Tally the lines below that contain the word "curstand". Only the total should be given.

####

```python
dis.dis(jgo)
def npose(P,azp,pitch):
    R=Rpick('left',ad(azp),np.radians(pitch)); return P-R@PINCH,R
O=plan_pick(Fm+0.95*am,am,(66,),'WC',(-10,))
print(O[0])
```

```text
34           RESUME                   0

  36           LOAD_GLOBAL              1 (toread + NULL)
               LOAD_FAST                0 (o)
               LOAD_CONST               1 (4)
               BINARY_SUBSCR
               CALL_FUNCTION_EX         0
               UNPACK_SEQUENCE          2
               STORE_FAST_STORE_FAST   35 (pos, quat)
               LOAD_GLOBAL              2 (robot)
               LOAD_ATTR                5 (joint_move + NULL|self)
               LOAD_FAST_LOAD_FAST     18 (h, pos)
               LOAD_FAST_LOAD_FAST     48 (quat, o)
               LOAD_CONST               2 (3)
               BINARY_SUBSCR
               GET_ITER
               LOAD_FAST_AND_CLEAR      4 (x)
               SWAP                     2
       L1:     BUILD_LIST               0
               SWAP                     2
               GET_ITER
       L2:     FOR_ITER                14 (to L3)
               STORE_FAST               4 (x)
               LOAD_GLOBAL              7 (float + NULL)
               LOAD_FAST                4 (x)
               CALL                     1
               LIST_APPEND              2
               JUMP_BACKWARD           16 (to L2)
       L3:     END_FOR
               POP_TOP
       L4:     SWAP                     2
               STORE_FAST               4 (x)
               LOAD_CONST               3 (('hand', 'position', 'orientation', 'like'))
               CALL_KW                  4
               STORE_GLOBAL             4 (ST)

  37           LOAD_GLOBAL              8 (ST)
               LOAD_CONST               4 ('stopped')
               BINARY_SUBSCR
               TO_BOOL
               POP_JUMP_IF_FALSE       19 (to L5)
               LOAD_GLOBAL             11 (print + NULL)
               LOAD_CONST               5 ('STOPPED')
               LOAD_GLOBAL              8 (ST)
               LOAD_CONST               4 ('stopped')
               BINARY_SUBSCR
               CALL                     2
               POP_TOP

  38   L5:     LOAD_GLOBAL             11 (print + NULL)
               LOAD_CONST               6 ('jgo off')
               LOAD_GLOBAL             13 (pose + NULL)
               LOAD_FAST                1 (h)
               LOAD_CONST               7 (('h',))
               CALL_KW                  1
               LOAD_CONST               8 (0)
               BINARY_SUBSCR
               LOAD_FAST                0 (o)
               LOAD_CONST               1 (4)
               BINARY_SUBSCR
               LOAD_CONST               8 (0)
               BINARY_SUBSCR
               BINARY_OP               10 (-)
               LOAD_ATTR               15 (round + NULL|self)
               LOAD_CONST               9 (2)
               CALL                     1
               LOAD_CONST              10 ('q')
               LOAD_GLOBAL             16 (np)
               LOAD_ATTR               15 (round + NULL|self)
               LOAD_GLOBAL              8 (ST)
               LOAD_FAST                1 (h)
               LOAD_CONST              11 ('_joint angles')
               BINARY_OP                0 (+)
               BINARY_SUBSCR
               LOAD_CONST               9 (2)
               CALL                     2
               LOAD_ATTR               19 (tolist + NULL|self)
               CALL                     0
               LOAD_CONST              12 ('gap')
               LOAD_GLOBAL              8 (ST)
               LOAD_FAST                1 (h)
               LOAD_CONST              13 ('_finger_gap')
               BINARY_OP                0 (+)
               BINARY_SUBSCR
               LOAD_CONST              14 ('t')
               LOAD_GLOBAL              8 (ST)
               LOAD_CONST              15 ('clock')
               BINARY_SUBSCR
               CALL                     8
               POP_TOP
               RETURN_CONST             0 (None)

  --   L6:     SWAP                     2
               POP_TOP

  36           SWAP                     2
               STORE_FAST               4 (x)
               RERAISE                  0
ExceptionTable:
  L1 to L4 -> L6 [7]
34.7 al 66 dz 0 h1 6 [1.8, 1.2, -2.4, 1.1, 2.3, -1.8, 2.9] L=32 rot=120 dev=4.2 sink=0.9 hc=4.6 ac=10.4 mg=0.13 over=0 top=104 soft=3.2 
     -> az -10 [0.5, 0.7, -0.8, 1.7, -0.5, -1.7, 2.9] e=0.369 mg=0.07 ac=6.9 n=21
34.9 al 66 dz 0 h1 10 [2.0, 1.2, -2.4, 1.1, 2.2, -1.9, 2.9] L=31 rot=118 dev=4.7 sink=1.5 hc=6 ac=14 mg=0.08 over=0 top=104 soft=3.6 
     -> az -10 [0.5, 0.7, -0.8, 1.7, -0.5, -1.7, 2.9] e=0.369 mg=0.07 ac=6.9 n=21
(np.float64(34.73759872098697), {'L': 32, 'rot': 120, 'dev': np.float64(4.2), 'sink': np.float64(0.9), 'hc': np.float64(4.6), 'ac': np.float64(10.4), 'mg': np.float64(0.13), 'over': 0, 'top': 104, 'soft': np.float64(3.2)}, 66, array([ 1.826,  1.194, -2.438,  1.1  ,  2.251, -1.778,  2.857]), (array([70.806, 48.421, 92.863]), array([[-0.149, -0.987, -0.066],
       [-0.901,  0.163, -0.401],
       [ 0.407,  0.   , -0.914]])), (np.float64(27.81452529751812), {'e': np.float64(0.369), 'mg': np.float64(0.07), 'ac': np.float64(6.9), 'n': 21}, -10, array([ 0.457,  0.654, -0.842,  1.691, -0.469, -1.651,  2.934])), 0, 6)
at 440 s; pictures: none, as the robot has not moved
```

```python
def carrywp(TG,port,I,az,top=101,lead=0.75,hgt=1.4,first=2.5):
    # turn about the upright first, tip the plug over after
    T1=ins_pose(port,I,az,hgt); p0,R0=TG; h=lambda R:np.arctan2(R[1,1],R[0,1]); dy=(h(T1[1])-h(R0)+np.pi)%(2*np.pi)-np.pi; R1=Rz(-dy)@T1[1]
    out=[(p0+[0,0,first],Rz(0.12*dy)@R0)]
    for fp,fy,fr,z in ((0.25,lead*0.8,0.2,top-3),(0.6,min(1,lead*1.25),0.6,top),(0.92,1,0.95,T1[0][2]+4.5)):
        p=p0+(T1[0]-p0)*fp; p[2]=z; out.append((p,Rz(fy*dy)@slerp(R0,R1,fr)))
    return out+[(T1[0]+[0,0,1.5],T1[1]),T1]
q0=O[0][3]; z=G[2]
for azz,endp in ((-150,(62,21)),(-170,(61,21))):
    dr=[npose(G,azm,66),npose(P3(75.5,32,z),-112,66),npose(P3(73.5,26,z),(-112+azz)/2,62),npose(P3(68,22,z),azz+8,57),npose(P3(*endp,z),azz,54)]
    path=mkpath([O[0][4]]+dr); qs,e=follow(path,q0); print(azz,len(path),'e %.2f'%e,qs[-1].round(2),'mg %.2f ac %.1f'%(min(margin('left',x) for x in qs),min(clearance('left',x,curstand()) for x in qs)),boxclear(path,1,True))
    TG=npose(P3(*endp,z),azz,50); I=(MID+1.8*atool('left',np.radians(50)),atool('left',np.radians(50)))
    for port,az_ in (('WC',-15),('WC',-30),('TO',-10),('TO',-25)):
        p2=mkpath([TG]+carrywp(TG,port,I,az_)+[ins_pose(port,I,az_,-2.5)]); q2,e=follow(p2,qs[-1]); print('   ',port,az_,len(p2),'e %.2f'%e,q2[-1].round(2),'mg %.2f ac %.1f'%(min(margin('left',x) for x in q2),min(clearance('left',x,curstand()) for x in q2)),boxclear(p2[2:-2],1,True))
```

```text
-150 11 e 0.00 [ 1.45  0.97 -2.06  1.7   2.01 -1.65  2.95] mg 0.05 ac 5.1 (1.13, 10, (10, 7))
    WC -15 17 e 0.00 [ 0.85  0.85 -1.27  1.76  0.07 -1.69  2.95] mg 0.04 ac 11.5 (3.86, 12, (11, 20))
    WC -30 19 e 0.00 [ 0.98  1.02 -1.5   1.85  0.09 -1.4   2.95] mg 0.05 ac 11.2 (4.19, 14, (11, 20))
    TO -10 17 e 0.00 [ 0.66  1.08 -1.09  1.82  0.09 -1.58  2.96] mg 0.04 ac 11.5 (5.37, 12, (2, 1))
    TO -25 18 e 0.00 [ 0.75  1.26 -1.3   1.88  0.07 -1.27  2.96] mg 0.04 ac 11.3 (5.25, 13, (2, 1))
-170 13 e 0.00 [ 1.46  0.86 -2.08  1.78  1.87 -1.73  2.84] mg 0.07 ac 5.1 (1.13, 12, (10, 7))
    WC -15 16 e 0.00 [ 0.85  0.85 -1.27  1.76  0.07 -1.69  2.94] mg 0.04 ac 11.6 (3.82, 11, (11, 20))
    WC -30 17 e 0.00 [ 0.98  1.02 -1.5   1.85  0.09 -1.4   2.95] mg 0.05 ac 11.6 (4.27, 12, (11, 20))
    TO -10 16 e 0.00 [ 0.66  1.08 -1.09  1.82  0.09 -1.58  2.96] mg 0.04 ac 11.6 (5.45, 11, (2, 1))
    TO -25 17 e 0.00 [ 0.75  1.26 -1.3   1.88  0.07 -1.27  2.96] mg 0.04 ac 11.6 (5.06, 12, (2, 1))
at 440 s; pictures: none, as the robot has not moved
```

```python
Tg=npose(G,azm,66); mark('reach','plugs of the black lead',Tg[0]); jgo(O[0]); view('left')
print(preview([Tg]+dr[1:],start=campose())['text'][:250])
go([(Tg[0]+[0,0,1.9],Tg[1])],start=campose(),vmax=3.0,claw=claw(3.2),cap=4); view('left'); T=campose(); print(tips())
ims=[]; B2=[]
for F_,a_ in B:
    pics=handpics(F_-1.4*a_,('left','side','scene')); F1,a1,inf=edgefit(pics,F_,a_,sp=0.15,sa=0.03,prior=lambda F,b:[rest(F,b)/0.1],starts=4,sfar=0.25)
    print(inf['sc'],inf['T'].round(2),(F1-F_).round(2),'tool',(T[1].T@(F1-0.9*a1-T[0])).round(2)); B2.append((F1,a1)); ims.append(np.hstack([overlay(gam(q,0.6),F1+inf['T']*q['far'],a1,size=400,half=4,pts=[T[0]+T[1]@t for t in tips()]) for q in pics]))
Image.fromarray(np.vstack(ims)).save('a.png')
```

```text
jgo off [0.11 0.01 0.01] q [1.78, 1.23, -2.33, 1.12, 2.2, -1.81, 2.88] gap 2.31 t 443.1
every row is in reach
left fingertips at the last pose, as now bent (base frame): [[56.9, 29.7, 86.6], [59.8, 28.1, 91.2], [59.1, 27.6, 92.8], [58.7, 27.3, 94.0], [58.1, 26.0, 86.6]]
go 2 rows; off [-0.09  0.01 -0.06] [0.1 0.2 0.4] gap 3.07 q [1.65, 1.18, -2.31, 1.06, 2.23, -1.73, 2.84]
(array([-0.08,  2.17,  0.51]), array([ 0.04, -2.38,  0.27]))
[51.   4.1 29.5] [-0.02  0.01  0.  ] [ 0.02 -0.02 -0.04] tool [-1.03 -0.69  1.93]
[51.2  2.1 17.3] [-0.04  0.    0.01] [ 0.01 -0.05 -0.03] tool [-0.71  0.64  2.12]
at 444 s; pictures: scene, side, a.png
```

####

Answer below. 2